But for the nonlinear case \((p=1)\), the memcapacitance is given as follows:

$$\begin{aligned} {{\left( \frac{C(t)}{C_\mathrm{in}}\right) }^{D_{d}}\left( \frac{C_{\max }-C(t)}{C_{\max }-C_\mathrm{in}}\right) }^{D_{\max }}{\left( \frac{C_\mathrm{in}-C_{\min }}{C(t)-C_{\min }}\right) }^{D_{\min }}={e^{4\eta kV_{\mathrm{DC}}t}}\!. \end{aligned}$$
(14)

The more the step voltage increases, the memcapacitance decreases for positive \(V_\mathrm{DC}\) shown in Fig. 4 where the initial memcapacitance is 100 nF and the rate of decrease in the memcapacitance depends on the amplitude of the applied voltage until the memcapacitance reaches its minimum \(C_{\min }\). Also, the rate of change in the nonlinear model is slower than the linear case so the time to reach its boundary is longer. Moreover in case of negative applied voltage, the memcapacitance increases as the absolute of the applied voltage increases until the memcapacitance reaches its maximum \(C_{\max }\).

Fig. 4
figure 4

Transient memcapacitance for different positive applied voltage at doping factor \(p=1\) (dotted line) and \(p=\infty \) (solid line) for \({\eta , k,C_{\min },C_{\max },C_{\mathrm{in}}}= 1,10\hbox {MC}^{-1}S^{-1}\), 10 nF, \(10\upmu \hbox {F}\),100 nF

From the previous discussion, there is a certain time duration in which the memcapacitance reaches its boundary either maximum or minimum depending on the sign of the input voltage, which is called the saturation time \(t_{\mathrm{sat}}\) and given by:

$$\begin{aligned} t_{\mathrm{sat}}=\frac{{C^{2}_\mathrm{in}-C}^{2}_{\mathrm{bd}}}{2 \eta C^{2}_\mathrm{in}C^{2}_{\mathrm{bd}}k'V_{\mathrm{DC}}}, \end{aligned}$$
(15)

where \(C_{\mathrm{bd}}\) represents the boundary memcapacitance that is either \(C_{\max }\) or \(C_{\min }\).
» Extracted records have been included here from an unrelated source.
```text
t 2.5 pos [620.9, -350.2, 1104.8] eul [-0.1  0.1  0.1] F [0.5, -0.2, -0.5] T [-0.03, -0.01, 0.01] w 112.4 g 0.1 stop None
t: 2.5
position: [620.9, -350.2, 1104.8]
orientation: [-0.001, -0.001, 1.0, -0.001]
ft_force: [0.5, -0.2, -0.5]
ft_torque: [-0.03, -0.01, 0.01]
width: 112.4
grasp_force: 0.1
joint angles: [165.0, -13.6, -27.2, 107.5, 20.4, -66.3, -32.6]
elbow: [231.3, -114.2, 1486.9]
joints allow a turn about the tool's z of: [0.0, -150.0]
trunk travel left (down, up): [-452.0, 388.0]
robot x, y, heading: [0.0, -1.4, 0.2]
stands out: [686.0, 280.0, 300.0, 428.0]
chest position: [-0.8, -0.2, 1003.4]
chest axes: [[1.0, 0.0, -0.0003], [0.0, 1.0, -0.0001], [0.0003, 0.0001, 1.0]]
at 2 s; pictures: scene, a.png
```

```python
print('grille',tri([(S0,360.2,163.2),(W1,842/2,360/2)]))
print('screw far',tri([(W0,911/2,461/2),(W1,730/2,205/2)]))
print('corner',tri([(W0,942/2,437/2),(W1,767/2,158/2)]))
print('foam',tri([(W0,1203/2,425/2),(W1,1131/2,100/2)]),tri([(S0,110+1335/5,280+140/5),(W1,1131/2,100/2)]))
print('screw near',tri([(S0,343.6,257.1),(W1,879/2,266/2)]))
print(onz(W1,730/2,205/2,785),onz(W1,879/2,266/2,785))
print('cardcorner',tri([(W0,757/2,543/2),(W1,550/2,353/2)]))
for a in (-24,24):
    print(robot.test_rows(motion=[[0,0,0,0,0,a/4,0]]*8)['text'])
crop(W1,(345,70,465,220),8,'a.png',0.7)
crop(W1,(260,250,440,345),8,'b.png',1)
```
Moreover, the saturation time for nonlinear case is given by:

$$\begin{aligned} t_{\mathrm{sat}}=\frac{1}{4kV_{\mathrm{DC}}}{ln \left( {{\left( \frac{C_\mathrm{bd}}{C_\mathrm{in}}\right) }^{D_{d}}\left( \frac{C_{\max }-C_\mathrm{bd}}{C_{\max }-C_\mathrm{in}}\right) }^{D_{\max }}{\left( \frac{C_\mathrm{in}-C_{\min }}{C_\mathrm{bd}-C_{\min }}\right) }^{D_{\min }}\right) }. \end{aligned}$$
(16)

As obvious from the saturation time \(t_\mathrm{sat}\) tends to infinity for \(C_\mathrm{bd} = C_{\min }\) and for \(C_\mathrm{bd} =C_{\max }\) as shown in Fig. 2, so it would not cling to its boundary. However, The maximum saturation time for the linear dopant model is reached when the memcapacitor changes its state from the minimum to maximum values or vice versa. Therefore, the maximum saturation time is given by:

$$\begin{aligned} {\left. t_\mathrm{sat}\right| }_{\max _{p=\infty }}=\frac{C_{\max }+C_{\min }}{2{C_{\max }C}_{\min }k|V_{\mathrm{DC}}|}, \end{aligned}$$
(17)

which is a function of the applied voltage and the mobility factor \(k\). But for the nonlinear dopant model \(p=1\), the maximum saturation time is infinite, so a new definition for maximum saturation time is defined. It can be assumed that the memcapacitor is saturated when the state variable reaches \(x_{\mathrm{on}}\) or \(x_{\mathrm{off}}\) corresponding to \(D_{\mathrm{sat}_{\min }}\) and \(D_{\mathrm{sat}_{\max }\ }\), respectively.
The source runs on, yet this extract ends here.